Two Cases of Tacrolimus-related Transplant-associated Thrombotic Microangiopathy Retinopathy after Allogenic Peripheral Blood Stem Cell Transplantation

Purpose: We report two cases of tacrolimus-related transplant-associated thrombotic microangiopathy (TA-TMA) retinopathy in leukemia patients who had undergone allogenic peripheral blood stem cell transplantation (PBSCT).Case summary: (Case 1) A 58-year-old woman with a history of PBSCT due to acute myelocytic leukemia and taking tacrolimus was referred to the ophthalmology clinic with visual disturbance.
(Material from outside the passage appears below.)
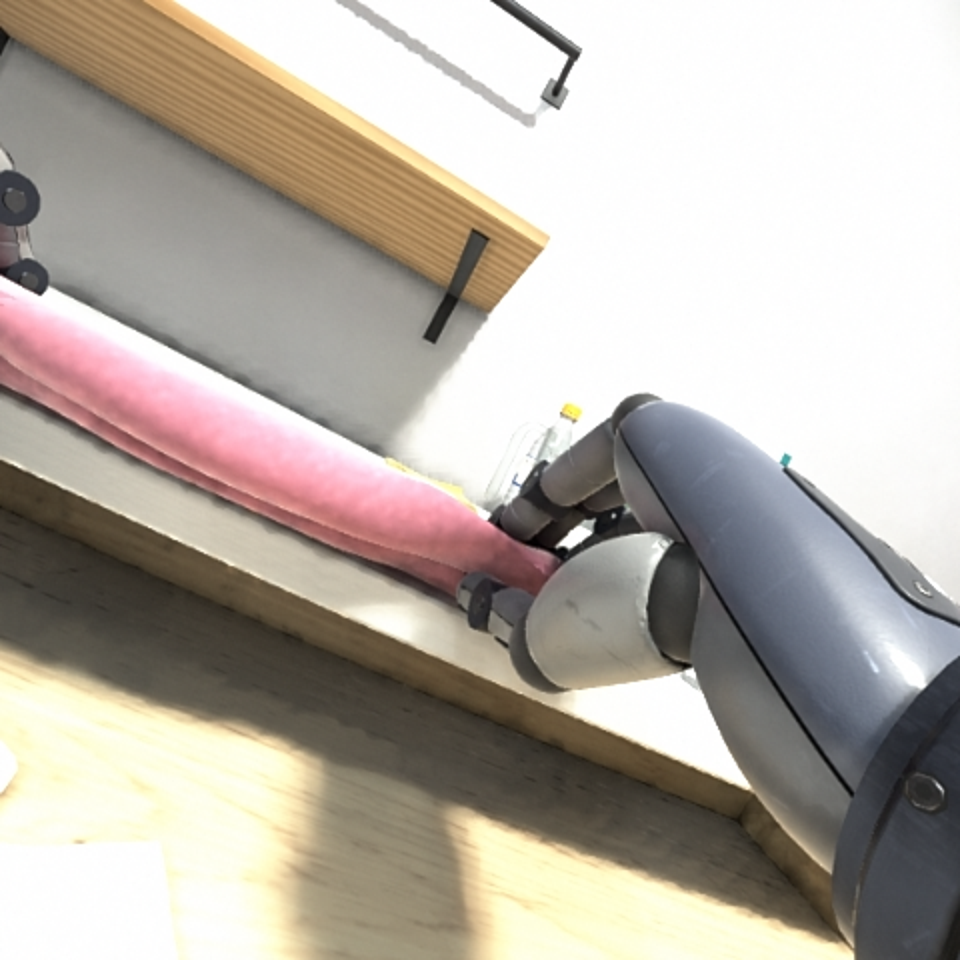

Her visual acuity (VA) was 0.4 in the right eye and 0.5 in the left eye. Multiple cotton wool spots and retinal hemorrhages were found in both eyes on fundus examination. Multiple capillary non-perfusions were seen on fluorescein angiography (FA). Tacrolimus-related TA-TMA retinopathy was suspected. Tacrolimus was discontinued and plasmapheresis was performed. After 3 months, neovascular glaucoma developed and her VA became “counting fingers” at 20 cm in both eyes. (Case 2) A 20-year-old man with a history of PBSCT due to acute lymphocytic leukemia and taking tacrolimus was referred to our clinic because of decreased VA in both eyes. His VA was 0.05 in the right eye and 0.025 in the left eye. Fundus and FA findings were the same as in Case 1, and the patient was suspected to have tacrolimus-related TA-TMA retinopathy. Tacrolimus was discontinued and plasmapheresis was performed. His VA was 0.2 in the right eye and 0.4 in the left eye at 1 month after treatment.Conclusions: It is necessary to consider TA-TMA retinopathy in leukemia patients taking calcineurin inhibitors, such as tacrolimus, who have decreased VA. Early diagnosis and treatment are important.